Estridentes, escurridizas sombras torrenciales de vis cosa locura persiguiéndose por los interminables y sangrientos corredores de cielo púrpura y fulgurante... fantasmas informes y mutaciones calidoscópicas de un escenario macabro y recordado; bosques de robles monstruosos e hinchados cuyas raíces se retuercen como culebras y succionan el jugo abominable de una tierra hirviente de demonios caníbales; tentáculos que emergen a tientas de subterráneos núcleos, dotados de poliposa perversión... insanos relámpagos por encima de muros infernales cubiertos por una hiedra maligna y arcadas demoníacas ahogadas por una, vegetación fungosa... Bendito sea el cielo por haberme concedido el instinto que me guió inconsciente a lugares donde habitan los hombres: el pueblo pacífico que dormía bajo las plácidas estrellas de claros cielos.

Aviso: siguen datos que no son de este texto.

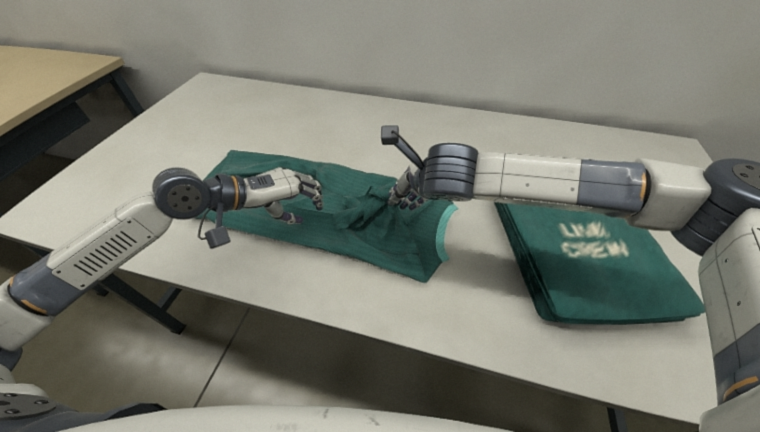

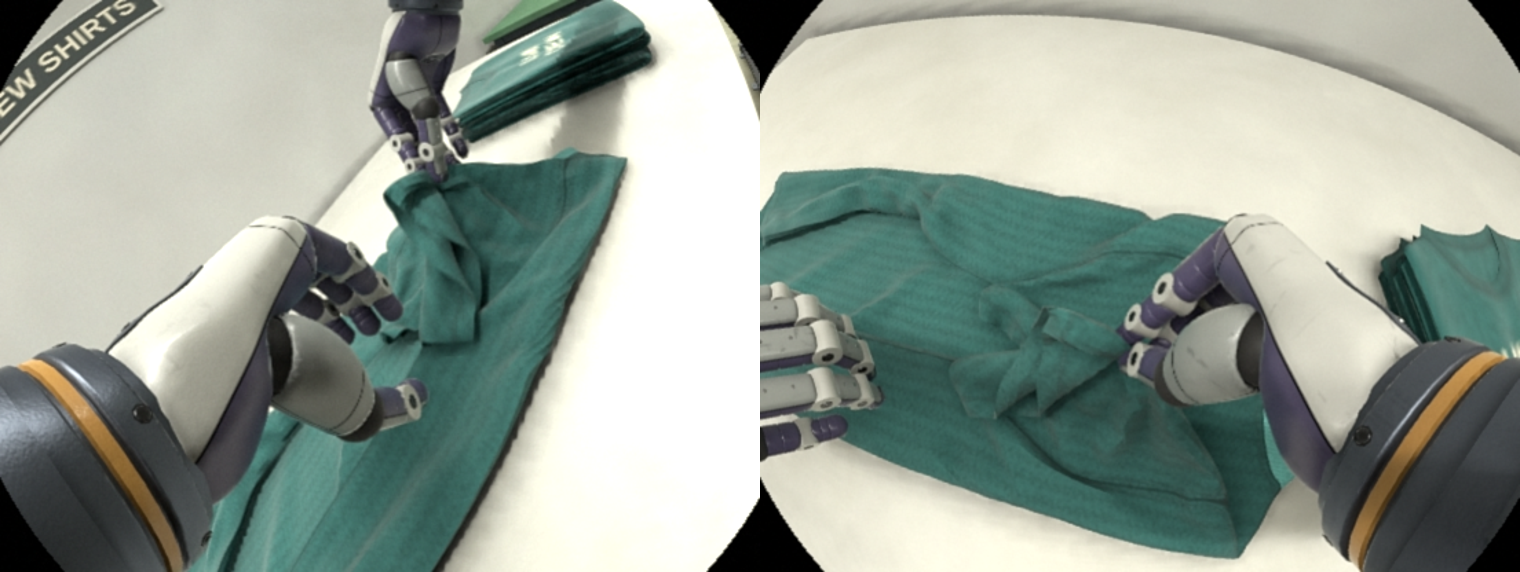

Al cabo de una semana me había recobrado lo bastante como para pedir de Albany una partida de hombres para que dinamitaran la mansión Martense y la Cima entera de la Montaña de las Tempestades, cegaran todas las madrigueras y talaran determinados árboles hinchados cuya mera existencia representaba un insulto a la cordura. Después de todo este trabajo, conseguí dormir un poco, aunque jamás me llegará el verdadero descanso mientras recuerde el abominable secreto del horror oculto., Me seguirá obsesionando; porque, ¿quién sabe si ha sido completa la exterminación, y si no existirán fenómenos análogos en el resto del mundo? ¿Quién, sabiendo lo que yo sé, puede pensar en las cavernas desconocidas de la tierra sin sufrir espantosas pesadillas ante las futuras posibilidades? No puedo asomarme a un pozo ni a una entrada de metro sin estremecerme... ¿por qué no me da el doctor algo que me haga dormir, o me calme de veras el cerebro cuando truena?

Lo que vi al resplandor de los relámpagos, tras dispararle al ser indescriptible, fue tan simple que casi transcurrió un minuto, antes de darme cuenta y caer en un estado de delirio. Era un ser nauseabundo, un gorila blancuzco e inmundo, de colmillos afilados y amarillentos y pelo enmarañado; el último producto de la degeneración mamífera; el resultado espantoso del aislamiento, la multiplicación y la alimentación caníbal en la superficie y en el subsuelo; la encarnación de todo lo que gruñe, de todo lo caótico que acecha temeroso detrás de la vida. Me había mirado al morir, y vi en sus ojos la misma extraña calidad de aquellos otros ojos que me habían mirado en el subsuelo, removiendo en mi interior brumosos recuerdos. Uno de los ojos era azul, y el otro castaño. Eran los ojos disimilares que la vieja leyenda atribuía a los Martense. Y en un asfixiante cataclismo de inexpresable horror, comprendí qué había sido de la desaparecida familia; la terrible casa de los Martense, enloquecida por las tormentas.